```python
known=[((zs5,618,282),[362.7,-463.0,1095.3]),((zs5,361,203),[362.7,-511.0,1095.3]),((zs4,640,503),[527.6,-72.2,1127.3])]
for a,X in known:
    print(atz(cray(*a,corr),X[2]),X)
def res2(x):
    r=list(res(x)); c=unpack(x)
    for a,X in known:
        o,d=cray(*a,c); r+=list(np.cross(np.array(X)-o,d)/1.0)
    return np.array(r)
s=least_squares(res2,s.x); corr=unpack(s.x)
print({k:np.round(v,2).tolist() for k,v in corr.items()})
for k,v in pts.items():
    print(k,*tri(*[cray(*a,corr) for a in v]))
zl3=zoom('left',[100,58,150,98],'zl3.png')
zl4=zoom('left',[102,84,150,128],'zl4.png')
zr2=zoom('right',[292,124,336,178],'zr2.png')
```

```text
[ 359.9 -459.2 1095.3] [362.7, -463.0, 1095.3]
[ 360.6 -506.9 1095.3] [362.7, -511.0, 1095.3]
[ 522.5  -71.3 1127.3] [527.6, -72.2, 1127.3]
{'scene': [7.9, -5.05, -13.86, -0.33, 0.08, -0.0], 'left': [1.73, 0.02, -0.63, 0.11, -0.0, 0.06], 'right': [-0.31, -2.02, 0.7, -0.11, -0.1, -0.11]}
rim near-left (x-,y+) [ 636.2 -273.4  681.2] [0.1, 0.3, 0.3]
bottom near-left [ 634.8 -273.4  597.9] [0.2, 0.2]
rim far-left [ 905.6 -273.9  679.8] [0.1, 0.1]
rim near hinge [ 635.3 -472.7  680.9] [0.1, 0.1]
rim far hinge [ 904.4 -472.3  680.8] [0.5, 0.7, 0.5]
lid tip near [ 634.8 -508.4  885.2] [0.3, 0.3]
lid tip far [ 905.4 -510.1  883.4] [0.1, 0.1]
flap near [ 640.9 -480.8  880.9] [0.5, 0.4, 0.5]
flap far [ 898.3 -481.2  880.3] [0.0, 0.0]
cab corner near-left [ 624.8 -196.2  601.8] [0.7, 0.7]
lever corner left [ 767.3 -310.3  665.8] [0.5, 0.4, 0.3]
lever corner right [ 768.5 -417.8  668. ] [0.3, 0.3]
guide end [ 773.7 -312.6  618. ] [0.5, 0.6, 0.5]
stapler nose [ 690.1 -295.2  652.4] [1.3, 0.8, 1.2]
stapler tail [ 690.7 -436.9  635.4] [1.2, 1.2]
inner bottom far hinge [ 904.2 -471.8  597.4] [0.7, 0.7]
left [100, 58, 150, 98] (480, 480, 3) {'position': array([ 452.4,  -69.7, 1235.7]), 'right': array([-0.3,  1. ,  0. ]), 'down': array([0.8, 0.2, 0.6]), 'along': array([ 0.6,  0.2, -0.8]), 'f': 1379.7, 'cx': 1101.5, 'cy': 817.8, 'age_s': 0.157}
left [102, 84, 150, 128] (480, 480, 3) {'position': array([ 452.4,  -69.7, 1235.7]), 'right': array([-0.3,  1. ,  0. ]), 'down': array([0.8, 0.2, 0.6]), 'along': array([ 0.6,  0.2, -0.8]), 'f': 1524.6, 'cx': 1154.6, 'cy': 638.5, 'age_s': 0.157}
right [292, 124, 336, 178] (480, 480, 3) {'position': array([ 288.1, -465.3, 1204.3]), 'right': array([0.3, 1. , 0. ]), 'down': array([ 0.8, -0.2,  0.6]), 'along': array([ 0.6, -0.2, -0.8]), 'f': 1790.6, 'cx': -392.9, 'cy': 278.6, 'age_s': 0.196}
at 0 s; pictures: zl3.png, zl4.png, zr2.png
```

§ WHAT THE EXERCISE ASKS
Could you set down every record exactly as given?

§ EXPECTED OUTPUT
```python
known=[((zs5,618,282),[362.7,-463.0,1095.3]),((zs5,361,203),[362.7,-511.0,1095.3]),((zs4,640,503),[527.6,-72.2,1127.3])]
for a,X in known:
    print(atz(cray(*a,corr),X[2]),X)
def res2(x):
    r=list(res(x)); c=unpack(x)
    for a,X in known:
        o,d=cray(*a,c); r+=list(np.cross(np.array(X)-o,d)/1.0)
    return np.array(r)
s=least_squares(res2,s.x); corr=unpack(s.x)
print({k:np.round(v,2).tolist() for k,v in corr.items()})
for k,v in pts.items():
    print(k,*tri(*[cray(*a,corr) for a in v]))
zl3=zoom('left',[100,58,150,98],'zl3.png')
zl4=zoom('left',[102,84,150,128],'zl4.png')
zr2=zoom('right',[292,124,336,178],'zr2.png')
```

```text
[ 359.9 -459.2 1095.3] [362.7, -463.0, 1095.3]
[ 360.6 -506.9 1095.3] [362.7, -511.0, 1095.3]
[ 522.5  -71.3 1127.3] [527.6, -72.2, 1127.3]
{'scene': [7.9, -5.05, -13.86, -0.33, 0.08, -0.0], 'left': [1.73, 0.02, -0.63, 0.11, -0.0, 0.06], 'right': [-0.31, -2.02, 0.7, -0.11, -0.1, -0.11]}
rim near-left (x-,y+) [ 636.2 -273.4  681.2] [0.1, 0.3, 0.3]
bottom near-left [ 634.8 -273.4  597.9] [0.2, 0.2]
rim far-left [ 905.6 -273.9  679.8] [0.1, 0.1]
rim near hinge [ 635.3 -472.7  680.9] [0.1, 0.1]
rim far hinge [ 904.4 -472.3  680.8] [0.5, 0.7, 0.5]
lid tip near [ 634.8 -508.4  885.2] [0.3, 0.3]
lid tip far [ 905.4 -510.1  883.4] [0.1, 0.1]
flap near [ 640.9 -480.8  880.9] [0.5, 0.4, 0.5]
flap far [ 898.3 -481.2  880.3] [0.0, 0.0]
cab corner near-left [ 624.8 -196.2  601.8] [0.7, 0.7]
lever corner left [ 767.3 -310.3  665.8] [0.5, 0.4, 0.3]
lever corner right [ 768.5 -417.8  668. ] [0.3, 0.3]
guide end [ 773.7 -312.6  618. ] [0.5, 0.6, 0.5]
stapler nose [ 690.1 -295.2  652.4] [1.3, 0.8, 1.2]
stapler tail [ 690.7 -436.9  635.4] [1.2, 1.2]
inner bottom far hinge [ 904.2 -471.8  597.4] [0.7, 0.7]
left [100, 58, 150, 98] (480, 480, 3) {'position': array([ 452.4,  -69.7, 1235.7]), 'right': array([-0.3,  1. ,  0. ]), 'down': array([0.8, 0.2, 0.6]), 'along': array([ 0.6,  0.2, -0.8]), 'f': 1379.7, 'cx': 1101.5, 'cy': 817.8, 'age_s': 0.157}
left [102, 84, 150, 128] (480, 480, 3) {'position': array([ 452.4,  -69.7, 1235.7]), 'right': array([-0.3,  1. ,  0. ]), 'down': array([0.8, 0.2, 0.6]), 'along': array([ 0.6,  0.2, -0.8]), 'f': 1524.6, 'cx': 1154.6, 'cy': 638.5, 'age_s': 0.157}
right [292, 124, 336, 178] (480, 480, 3) {'position': array([ 288.1, -465.3, 1204.3]), 'right': array([0.3, 1. , 0. ]), 'down': array([ 0.8, -0.2,  0.6]), 'along': array([ 0.6, -0.2, -0.8]), 'f': 1790.6, 'cx': -392.9, 'cy': 278.6, 'age_s': 0.196}
at 0 s; pictures: zl3.png, zl4.png, zr2.png
```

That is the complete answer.